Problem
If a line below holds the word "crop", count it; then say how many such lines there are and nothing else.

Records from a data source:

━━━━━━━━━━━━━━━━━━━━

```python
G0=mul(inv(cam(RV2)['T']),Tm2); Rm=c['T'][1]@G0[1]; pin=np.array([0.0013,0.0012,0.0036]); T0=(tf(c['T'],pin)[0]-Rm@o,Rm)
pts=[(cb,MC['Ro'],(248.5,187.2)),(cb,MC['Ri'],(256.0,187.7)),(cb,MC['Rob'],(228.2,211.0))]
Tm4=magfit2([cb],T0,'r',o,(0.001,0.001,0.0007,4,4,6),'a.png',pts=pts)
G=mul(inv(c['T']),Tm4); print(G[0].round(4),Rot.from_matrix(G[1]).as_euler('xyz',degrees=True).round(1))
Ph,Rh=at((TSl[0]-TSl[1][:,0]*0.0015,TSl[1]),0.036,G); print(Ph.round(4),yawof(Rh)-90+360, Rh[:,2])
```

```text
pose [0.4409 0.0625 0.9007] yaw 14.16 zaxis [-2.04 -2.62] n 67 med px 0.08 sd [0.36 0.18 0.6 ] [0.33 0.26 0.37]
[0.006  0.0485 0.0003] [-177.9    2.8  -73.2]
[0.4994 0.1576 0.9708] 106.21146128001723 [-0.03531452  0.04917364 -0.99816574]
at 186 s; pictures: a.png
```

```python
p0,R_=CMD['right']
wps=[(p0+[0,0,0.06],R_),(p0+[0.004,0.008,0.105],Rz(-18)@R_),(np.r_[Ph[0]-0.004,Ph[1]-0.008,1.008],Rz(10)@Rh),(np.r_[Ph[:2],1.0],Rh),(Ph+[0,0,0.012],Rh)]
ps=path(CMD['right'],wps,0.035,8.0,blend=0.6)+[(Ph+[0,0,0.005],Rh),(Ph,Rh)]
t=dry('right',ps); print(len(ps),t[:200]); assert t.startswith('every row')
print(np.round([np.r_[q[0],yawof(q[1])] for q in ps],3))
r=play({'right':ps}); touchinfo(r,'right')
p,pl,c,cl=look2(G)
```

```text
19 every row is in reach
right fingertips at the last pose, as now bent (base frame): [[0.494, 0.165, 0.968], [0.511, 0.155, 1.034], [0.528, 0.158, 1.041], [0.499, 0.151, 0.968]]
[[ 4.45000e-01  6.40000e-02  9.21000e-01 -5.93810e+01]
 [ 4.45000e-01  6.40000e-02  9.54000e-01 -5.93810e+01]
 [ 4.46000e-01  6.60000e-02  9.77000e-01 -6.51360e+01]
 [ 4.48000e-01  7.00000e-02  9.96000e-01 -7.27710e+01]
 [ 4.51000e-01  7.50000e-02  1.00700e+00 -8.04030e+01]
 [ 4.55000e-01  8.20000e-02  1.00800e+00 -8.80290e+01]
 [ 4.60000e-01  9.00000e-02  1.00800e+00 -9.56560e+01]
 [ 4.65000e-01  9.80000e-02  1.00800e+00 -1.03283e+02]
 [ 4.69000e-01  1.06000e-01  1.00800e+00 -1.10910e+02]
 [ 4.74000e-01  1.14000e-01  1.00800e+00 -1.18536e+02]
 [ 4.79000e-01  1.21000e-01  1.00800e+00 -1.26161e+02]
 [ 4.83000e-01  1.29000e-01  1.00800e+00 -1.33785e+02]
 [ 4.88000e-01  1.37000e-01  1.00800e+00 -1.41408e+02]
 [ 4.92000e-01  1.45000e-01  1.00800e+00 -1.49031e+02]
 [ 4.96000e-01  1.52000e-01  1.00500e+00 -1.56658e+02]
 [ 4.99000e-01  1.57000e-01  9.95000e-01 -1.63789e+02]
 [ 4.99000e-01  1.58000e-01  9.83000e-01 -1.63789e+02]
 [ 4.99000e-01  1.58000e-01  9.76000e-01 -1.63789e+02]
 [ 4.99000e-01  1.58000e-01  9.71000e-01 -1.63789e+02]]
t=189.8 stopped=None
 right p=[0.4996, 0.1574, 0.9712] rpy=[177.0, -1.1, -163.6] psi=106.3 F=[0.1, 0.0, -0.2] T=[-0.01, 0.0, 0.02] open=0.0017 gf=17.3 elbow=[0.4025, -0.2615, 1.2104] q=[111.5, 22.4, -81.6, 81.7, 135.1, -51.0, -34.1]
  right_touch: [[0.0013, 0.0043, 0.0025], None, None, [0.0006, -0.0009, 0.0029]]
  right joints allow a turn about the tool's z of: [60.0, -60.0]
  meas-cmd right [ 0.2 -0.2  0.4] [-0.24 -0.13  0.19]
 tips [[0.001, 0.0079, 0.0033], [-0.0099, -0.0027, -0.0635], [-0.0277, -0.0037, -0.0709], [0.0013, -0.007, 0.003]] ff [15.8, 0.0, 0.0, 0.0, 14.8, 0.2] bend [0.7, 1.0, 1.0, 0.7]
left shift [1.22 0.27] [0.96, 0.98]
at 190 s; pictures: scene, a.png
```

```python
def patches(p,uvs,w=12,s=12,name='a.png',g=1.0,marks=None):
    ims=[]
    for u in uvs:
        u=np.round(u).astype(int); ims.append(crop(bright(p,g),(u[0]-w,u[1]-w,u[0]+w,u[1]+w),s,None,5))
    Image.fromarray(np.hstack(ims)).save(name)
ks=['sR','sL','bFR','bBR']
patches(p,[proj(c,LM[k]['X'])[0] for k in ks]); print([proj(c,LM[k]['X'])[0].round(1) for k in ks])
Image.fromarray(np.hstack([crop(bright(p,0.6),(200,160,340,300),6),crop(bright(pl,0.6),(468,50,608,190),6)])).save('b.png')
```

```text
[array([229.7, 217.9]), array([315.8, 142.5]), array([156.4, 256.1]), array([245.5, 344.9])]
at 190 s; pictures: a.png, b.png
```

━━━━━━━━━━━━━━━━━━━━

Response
2